We are in technological businesses whether it is manufacturing of Solar PV cells or Optical Discs, where a key challenge is to ensure that the manufacturing facilities are equipped with technologies that can produce value added products, which are competitive in the market.

b) Forex Risks

Through its nature of business, the company operates in several currencies. Volatility in currency markets can adversely affect the outcome of commercial transactions and cause uncertainties. We have foreign exchange policies in place to protect the margins against rapid and significant foreign exchange movements.

c) Risks pertaining to legal actions by the Banks

The banks have taken action under the provisions of SARFAESI Act, which had been contested by the company in BIFR and also in Debt Recovery Tribunal. The matter is subjudice as yet.

d) Threats

• Substantial decline in price of Solar Photovoltaic Cells and erosion in demand.

• Non-utilization of our available manufacturing capacity.

• Reduction in, or elimination of, subsidies and economic incentives for on-grid solar energy applications.

• The solar industry is dominated by European countries and any downturn in these markets cause impact on the industry growth.

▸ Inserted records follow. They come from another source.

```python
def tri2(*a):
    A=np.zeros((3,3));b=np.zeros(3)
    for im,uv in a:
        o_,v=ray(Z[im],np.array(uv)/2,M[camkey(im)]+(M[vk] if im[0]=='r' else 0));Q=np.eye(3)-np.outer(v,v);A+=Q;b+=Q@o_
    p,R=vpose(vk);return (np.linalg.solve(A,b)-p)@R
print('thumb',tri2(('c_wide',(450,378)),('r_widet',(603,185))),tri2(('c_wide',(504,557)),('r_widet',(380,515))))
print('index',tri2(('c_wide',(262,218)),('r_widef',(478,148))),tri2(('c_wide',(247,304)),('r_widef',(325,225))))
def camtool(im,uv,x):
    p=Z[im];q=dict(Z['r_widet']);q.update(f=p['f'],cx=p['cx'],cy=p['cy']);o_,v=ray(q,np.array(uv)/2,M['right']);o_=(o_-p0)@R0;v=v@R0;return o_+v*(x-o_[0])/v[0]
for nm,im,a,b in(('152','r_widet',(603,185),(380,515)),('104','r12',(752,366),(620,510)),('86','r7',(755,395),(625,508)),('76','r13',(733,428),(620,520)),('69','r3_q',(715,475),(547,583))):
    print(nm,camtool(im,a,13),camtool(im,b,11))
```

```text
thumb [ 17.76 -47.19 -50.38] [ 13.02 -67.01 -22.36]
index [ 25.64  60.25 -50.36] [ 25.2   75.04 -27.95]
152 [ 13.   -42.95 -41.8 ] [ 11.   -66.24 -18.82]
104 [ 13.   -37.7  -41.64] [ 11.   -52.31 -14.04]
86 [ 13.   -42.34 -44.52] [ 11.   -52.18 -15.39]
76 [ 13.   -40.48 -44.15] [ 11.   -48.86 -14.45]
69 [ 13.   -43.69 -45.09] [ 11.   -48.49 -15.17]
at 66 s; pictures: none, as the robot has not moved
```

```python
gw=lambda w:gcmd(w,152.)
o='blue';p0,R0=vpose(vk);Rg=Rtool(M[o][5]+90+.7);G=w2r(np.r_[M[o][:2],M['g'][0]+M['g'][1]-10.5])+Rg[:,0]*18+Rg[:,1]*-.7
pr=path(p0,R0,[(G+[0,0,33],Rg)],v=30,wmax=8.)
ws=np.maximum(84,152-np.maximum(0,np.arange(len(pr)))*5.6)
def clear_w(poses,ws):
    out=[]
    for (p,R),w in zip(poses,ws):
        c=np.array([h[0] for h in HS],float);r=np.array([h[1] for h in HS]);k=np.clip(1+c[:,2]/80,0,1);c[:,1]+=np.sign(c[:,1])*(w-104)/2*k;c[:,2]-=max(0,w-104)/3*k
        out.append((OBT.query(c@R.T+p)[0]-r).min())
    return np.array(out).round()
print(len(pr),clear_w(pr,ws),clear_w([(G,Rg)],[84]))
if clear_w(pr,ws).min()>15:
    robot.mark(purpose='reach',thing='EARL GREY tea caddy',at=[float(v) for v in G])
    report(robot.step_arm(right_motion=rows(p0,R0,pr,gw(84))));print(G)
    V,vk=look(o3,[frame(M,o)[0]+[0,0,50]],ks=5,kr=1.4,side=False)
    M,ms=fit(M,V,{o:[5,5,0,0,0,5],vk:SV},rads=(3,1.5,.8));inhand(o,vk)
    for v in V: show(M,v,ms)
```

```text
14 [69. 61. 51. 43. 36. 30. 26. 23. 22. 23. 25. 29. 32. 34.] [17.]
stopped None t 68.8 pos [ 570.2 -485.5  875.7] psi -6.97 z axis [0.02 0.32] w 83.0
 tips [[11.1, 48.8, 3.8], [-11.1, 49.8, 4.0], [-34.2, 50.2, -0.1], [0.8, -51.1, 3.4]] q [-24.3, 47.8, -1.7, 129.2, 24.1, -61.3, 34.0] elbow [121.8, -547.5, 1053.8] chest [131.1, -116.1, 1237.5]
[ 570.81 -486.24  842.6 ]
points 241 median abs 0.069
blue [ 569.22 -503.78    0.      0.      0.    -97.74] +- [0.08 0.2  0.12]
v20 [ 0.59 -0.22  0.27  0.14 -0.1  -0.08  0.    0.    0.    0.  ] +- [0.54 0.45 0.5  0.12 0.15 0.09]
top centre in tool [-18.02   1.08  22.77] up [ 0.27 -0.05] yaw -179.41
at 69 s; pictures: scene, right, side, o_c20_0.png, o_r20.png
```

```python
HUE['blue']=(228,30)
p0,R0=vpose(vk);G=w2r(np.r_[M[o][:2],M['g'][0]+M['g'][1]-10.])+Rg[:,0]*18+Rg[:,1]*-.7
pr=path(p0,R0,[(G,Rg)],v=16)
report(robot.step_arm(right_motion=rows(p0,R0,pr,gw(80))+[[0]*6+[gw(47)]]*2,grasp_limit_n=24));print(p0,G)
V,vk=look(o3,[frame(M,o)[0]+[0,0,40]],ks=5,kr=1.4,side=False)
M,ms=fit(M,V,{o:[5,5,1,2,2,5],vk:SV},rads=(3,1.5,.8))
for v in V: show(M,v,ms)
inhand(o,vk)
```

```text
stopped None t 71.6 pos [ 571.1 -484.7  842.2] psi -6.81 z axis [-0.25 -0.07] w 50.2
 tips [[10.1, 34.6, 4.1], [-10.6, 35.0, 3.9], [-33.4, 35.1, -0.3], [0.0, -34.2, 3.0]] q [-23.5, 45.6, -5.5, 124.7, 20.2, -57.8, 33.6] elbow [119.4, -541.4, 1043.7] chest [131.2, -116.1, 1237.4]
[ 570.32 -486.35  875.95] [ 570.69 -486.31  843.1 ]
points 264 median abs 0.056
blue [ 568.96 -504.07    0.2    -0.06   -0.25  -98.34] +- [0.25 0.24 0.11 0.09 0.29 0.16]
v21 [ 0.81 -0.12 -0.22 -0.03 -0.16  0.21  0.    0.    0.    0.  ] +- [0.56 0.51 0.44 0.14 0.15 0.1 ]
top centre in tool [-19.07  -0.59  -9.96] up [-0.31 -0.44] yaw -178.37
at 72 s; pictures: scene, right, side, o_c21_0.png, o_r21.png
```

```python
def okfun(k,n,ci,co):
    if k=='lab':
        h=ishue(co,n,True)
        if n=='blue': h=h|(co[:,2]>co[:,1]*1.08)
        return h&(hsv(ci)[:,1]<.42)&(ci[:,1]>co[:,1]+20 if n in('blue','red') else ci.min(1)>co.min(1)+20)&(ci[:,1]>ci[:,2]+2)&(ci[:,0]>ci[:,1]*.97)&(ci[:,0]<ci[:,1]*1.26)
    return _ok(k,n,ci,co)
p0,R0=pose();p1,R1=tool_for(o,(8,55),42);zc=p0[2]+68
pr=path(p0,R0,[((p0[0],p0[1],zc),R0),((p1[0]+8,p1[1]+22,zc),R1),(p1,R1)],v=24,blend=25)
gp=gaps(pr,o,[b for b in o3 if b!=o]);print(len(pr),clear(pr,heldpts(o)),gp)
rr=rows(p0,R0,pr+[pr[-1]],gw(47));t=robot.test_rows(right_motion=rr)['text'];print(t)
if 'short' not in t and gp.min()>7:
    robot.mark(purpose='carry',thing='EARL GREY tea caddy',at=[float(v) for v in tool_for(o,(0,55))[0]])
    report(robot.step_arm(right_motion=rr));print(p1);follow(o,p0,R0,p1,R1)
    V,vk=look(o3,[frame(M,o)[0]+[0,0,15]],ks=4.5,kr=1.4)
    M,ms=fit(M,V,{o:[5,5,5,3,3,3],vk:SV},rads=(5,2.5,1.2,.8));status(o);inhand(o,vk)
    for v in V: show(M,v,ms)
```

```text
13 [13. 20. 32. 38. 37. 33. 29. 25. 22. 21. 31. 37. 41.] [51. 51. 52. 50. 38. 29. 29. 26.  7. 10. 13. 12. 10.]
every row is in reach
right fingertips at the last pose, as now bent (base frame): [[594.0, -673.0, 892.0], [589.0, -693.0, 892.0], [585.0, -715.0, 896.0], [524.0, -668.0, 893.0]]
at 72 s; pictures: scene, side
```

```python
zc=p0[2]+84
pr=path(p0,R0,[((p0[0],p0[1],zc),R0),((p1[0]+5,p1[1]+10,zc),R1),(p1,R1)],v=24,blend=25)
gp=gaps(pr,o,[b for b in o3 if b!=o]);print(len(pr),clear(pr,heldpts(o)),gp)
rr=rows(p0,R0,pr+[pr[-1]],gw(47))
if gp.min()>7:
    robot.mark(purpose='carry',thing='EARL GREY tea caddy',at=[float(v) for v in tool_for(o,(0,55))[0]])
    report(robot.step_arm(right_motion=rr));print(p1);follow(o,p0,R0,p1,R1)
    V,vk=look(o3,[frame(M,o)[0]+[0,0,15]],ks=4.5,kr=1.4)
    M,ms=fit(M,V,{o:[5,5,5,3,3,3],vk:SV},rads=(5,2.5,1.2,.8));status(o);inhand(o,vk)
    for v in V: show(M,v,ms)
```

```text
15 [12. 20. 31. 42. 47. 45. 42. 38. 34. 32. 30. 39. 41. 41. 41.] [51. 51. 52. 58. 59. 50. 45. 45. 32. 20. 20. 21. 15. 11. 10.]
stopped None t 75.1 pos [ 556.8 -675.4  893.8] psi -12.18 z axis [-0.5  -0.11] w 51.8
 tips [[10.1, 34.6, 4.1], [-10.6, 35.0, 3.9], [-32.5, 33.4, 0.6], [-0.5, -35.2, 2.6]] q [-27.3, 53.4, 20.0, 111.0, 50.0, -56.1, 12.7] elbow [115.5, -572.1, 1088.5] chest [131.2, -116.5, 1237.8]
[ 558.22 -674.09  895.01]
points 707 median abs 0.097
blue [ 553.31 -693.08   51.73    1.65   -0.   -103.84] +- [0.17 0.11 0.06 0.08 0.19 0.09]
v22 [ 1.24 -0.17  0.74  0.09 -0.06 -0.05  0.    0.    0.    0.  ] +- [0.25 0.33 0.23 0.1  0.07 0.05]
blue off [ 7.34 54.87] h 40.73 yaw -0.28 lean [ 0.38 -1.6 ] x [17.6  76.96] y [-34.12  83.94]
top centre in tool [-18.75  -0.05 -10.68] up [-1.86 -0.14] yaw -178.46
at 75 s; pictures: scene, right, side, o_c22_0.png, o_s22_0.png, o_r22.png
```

• The solar market is growing and competition is resulting decline in market share and margins.

• 60% raw material cost is silicon wafer and its manufacturing is dominated by large / limited players.

• Continued dumping of PV Cells at cheap prices, however, Domestic Content may void the impact of dumping

• Technological Advancement and Improvement in Cell Efficiency has huge impact product marketability.

• New Optical Storage media options and their affordability is a huge threat for CDR and DVD R products.